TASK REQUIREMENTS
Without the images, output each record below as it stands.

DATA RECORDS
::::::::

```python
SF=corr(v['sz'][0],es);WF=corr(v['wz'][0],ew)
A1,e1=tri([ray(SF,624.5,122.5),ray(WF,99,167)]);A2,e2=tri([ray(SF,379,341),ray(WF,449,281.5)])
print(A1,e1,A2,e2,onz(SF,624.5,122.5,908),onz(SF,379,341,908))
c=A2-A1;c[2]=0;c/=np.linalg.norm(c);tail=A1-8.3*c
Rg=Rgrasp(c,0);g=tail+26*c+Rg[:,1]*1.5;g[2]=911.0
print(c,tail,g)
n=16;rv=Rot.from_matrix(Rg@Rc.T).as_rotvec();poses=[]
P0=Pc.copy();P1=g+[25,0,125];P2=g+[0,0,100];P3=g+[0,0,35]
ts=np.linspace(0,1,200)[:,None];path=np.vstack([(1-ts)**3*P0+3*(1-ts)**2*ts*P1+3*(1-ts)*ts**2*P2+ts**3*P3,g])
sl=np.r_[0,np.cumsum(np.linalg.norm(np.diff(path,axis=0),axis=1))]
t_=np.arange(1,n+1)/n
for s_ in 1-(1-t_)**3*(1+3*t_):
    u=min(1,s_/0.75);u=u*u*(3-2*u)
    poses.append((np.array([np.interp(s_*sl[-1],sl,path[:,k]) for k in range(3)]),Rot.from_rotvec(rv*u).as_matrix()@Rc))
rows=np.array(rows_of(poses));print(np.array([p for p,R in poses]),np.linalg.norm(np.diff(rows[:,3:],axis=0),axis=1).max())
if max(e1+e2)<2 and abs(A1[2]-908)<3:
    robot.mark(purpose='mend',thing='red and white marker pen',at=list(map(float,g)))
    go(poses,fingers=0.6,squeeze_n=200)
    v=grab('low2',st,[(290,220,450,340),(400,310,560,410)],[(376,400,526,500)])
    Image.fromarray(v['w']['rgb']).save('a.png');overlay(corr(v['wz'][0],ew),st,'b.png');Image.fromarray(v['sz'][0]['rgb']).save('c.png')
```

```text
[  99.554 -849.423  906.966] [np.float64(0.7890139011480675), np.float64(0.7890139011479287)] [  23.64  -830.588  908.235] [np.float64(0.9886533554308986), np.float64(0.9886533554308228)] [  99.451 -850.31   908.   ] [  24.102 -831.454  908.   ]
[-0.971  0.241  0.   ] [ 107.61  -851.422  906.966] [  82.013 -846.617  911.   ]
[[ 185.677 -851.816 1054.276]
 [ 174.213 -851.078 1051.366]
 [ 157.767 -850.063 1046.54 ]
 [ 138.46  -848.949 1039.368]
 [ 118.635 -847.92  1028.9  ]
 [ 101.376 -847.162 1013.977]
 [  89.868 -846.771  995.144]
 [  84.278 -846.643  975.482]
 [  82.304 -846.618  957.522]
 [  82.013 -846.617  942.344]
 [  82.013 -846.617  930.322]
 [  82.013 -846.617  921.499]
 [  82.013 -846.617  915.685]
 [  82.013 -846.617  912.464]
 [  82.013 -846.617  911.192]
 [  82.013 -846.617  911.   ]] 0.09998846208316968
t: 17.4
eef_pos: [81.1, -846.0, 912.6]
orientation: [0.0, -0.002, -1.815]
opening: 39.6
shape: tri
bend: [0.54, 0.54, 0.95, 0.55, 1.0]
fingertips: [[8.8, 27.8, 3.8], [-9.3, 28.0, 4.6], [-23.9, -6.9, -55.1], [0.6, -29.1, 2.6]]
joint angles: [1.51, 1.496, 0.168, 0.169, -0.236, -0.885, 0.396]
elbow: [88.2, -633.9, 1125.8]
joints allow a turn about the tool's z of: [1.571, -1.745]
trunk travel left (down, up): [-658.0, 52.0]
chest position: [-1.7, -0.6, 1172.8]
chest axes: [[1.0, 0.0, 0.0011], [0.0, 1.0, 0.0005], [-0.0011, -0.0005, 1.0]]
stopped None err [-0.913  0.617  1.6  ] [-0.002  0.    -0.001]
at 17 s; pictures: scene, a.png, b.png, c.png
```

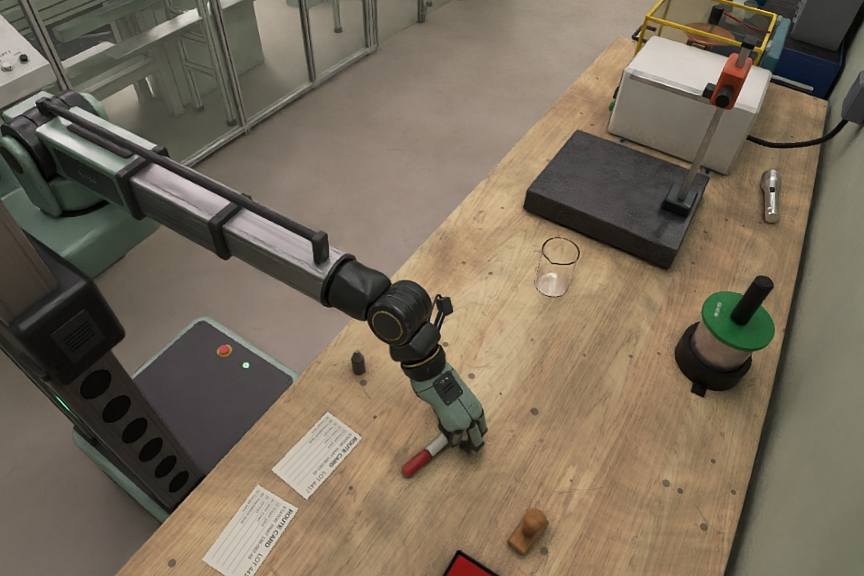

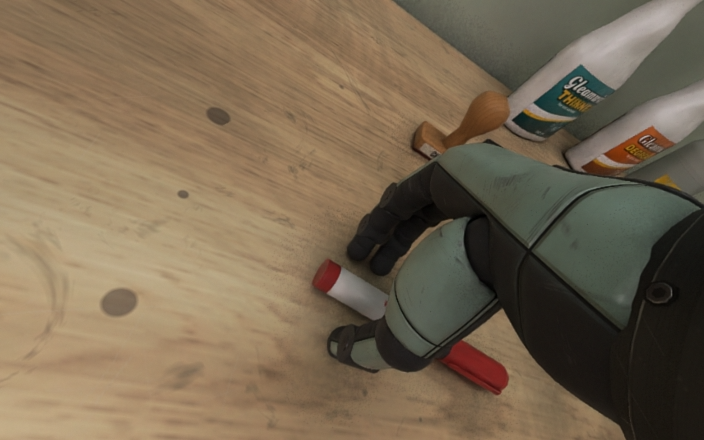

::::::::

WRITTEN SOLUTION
```python
SF=corr(v['sz'][0],es);WF=corr(v['wz'][0],ew)
A1,e1=tri([ray(SF,624.5,122.5),ray(WF,99,167)]);A2,e2=tri([ray(SF,379,341),ray(WF,449,281.5)])
print(A1,e1,A2,e2,onz(SF,624.5,122.5,908),onz(SF,379,341,908))
c=A2-A1;c[2]=0;c/=np.linalg.norm(c);tail=A1-8.3*c
Rg=Rgrasp(c,0);g=tail+26*c+Rg[:,1]*1.5;g[2]=911.0
print(c,tail,g)
n=16;rv=Rot.from_matrix(Rg@Rc.T).as_rotvec();poses=[]
P0=Pc.copy();P1=g+[25,0,125];P2=g+[0,0,100];P3=g+[0,0,35]
ts=np.linspace(0,1,200)[:,None];path=np.vstack([(1-ts)**3*P0+3*(1-ts)**2*ts*P1+3*(1-ts)*ts**2*P2+ts**3*P3,g])
sl=np.r_[0,np.cumsum(np.linalg.norm(np.diff(path,axis=0),axis=1))]
t_=np.arange(1,n+1)/n
for s_ in 1-(1-t_)**3*(1+3*t_):
    u=min(1,s_/0.75);u=u*u*(3-2*u)
    poses.append((np.array([np.interp(s_*sl[-1],sl,path[:,k]) for k in range(3)]),Rot.from_rotvec(rv*u).as_matrix()@Rc))
rows=np.array(rows_of(poses));print(np.array([p for p,R in poses]),np.linalg.norm(np.diff(rows[:,3:],axis=0),axis=1).max())
if max(e1+e2)<2 and abs(A1[2]-908)<3:
    robot.mark(purpose='mend',thing='red and white marker pen',at=list(map(float,g)))
    go(poses,fingers=0.6,squeeze_n=200)
    v=grab('low2',st,[(290,220,450,340),(400,310,560,410)],[(376,400,526,500)])
    Image.fromarray(v['w']['rgb']).save('a.png');overlay(corr(v['wz'][0],ew),st,'b.png');Image.fromarray(v['sz'][0]['rgb']).save('c.png')
```

```text
[  99.554 -849.423  906.966] [np.float64(0.7890139011480675), np.float64(0.7890139011479287)] [  23.64  -830.588  908.235] [np.float64(0.9886533554308986), np.float64(0.9886533554308228)] [  99.451 -850.31   908.   ] [  24.102 -831.454  908.   ]
[-0.971  0.241  0.   ] [ 107.61  -851.422  906.966] [  82.013 -846.617  911.   ]
[[ 185.677 -851.816 1054.276]
 [ 174.213 -851.078 1051.366]
 [ 157.767 -850.063 1046.54 ]
 [ 138.46  -848.949 1039.368]
 [ 118.635 -847.92  1028.9  ]
 [ 101.376 -847.162 1013.977]
 [  89.868 -846.771  995.144]
 [  84.278 -846.643  975.482]
 [  82.304 -846.618  957.522]
 [  82.013 -846.617  942.344]
 [  82.013 -846.617  930.322]
 [  82.013 -846.617  921.499]
 [  82.013 -846.617  915.685]
 [  82.013 -846.617  912.464]
 [  82.013 -846.617  911.192]
 [  82.013 -846.617  911.   ]] 0.09998846208316968
t: 17.4
eef_pos: [81.1, -846.0, 912.6]
orientation: [0.0, -0.002, -1.815]
opening: 39.6
shape: tri
bend: [0.54, 0.54, 0.95, 0.55, 1.0]
fingertips: [[8.8, 27.8, 3.8], [-9.3, 28.0, 4.6], [-23.9, -6.9, -55.1], [0.6, -29.1, 2.6]]
joint angles: [1.51, 1.496, 0.168, 0.169, -0.236, -0.885, 0.396]
elbow: [88.2, -633.9, 1125.8]
joints allow a turn about the tool's z of: [1.571, -1.745]
trunk travel left (down, up): [-658.0, 52.0]
chest position: [-1.7, -0.6, 1172.8]
chest axes: [[1.0, 0.0, 0.0011], [0.0, 1.0, 0.0005], [-0.0011, -0.0005, 1.0]]
stopped None err [-0.913  0.617  1.6  ] [-0.002  0.    -0.001]
at 17 s; pictures: scene, a.png, b.png, c.png
```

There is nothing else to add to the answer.